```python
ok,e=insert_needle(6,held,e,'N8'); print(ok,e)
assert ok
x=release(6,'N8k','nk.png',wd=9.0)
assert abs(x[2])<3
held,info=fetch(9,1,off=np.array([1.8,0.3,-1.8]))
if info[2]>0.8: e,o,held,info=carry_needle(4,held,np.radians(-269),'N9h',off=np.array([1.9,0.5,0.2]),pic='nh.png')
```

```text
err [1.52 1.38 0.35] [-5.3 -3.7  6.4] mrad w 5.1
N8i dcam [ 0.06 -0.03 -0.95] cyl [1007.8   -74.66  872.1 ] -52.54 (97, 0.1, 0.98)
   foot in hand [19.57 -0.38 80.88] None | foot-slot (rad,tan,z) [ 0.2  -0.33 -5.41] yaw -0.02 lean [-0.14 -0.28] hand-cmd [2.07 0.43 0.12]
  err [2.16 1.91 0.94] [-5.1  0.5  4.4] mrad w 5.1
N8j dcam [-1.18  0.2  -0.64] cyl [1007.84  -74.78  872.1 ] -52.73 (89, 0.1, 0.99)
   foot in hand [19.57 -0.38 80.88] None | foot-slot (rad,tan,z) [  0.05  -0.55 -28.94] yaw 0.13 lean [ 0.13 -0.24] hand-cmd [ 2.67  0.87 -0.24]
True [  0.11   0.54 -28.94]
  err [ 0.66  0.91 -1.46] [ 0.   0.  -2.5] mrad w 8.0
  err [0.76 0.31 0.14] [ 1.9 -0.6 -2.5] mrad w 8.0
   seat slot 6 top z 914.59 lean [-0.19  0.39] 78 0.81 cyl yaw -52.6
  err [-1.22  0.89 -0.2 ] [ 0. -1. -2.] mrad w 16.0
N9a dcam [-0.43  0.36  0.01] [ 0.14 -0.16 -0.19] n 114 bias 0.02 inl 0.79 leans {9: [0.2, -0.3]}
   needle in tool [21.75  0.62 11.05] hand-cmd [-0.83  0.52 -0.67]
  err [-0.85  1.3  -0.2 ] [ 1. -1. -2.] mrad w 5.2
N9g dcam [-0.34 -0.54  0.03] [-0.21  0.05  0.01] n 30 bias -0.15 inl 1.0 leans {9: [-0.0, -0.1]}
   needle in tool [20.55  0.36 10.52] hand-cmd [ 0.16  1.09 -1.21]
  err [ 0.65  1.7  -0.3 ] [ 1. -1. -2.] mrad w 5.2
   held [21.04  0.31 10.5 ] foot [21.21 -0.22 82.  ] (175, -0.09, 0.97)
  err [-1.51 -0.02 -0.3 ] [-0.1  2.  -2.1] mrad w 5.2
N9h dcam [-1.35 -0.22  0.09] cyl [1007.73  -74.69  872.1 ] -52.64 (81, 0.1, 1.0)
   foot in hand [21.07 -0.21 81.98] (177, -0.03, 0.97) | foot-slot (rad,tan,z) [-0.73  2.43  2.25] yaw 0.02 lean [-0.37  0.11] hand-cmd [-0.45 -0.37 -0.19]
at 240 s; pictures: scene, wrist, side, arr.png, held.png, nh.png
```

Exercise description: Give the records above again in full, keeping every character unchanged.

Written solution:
```python
ok,e=insert_needle(6,held,e,'N8'); print(ok,e)
assert ok
x=release(6,'N8k','nk.png',wd=9.0)
assert abs(x[2])<3
held,info=fetch(9,1,off=np.array([1.8,0.3,-1.8]))
if info[2]>0.8: e,o,held,info=carry_needle(4,held,np.radians(-269),'N9h',off=np.array([1.9,0.5,0.2]),pic='nh.png')
```

```text
err [1.52 1.38 0.35] [-5.3 -3.7  6.4] mrad w 5.1
N8i dcam [ 0.06 -0.03 -0.95] cyl [1007.8   -74.66  872.1 ] -52.54 (97, 0.1, 0.98)
   foot in hand [19.57 -0.38 80.88] None | foot-slot (rad,tan,z) [ 0.2  -0.33 -5.41] yaw -0.02 lean [-0.14 -0.28] hand-cmd [2.07 0.43 0.12]
  err [2.16 1.91 0.94] [-5.1  0.5  4.4] mrad w 5.1
N8j dcam [-1.18  0.2  -0.64] cyl [1007.84  -74.78  872.1 ] -52.73 (89, 0.1, 0.99)
   foot in hand [19.57 -0.38 80.88] None | foot-slot (rad,tan,z) [  0.05  -0.55 -28.94] yaw 0.13 lean [ 0.13 -0.24] hand-cmd [ 2.67  0.87 -0.24]
True [  0.11   0.54 -28.94]
  err [ 0.66  0.91 -1.46] [ 0.   0.  -2.5] mrad w 8.0
  err [0.76 0.31 0.14] [ 1.9 -0.6 -2.5] mrad w 8.0
   seat slot 6 top z 914.59 lean [-0.19  0.39] 78 0.81 cyl yaw -52.6
  err [-1.22  0.89 -0.2 ] [ 0. -1. -2.] mrad w 16.0
N9a dcam [-0.43  0.36  0.01] [ 0.14 -0.16 -0.19] n 114 bias 0.02 inl 0.79 leans {9: [0.2, -0.3]}
   needle in tool [21.75  0.62 11.05] hand-cmd [-0.83  0.52 -0.67]
  err [-0.85  1.3  -0.2 ] [ 1. -1. -2.] mrad w 5.2
N9g dcam [-0.34 -0.54  0.03] [-0.21  0.05  0.01] n 30 bias -0.15 inl 1.0 leans {9: [-0.0, -0.1]}
   needle in tool [20.55  0.36 10.52] hand-cmd [ 0.16  1.09 -1.21]
  err [ 0.65  1.7  -0.3 ] [ 1. -1. -2.] mrad w 5.2
   held [21.04  0.31 10.5 ] foot [21.21 -0.22 82.  ] (175, -0.09, 0.97)
  err [-1.51 -0.02 -0.3 ] [-0.1  2.  -2.1] mrad w 5.2
N9h dcam [-1.35 -0.22  0.09] cyl [1007.73  -74.69  872.1 ] -52.64 (81, 0.1, 1.0)
   foot in hand [21.07 -0.21 81.98] (177, -0.03, 0.97) | foot-slot (rad,tan,z) [-0.73  2.43  2.25] yaw 0.02 lean [-0.37  0.11] hand-cmd [-0.45 -0.37 -0.19]
at 240 s; pictures: scene, wrist, side, arr.png, held.png, nh.png
```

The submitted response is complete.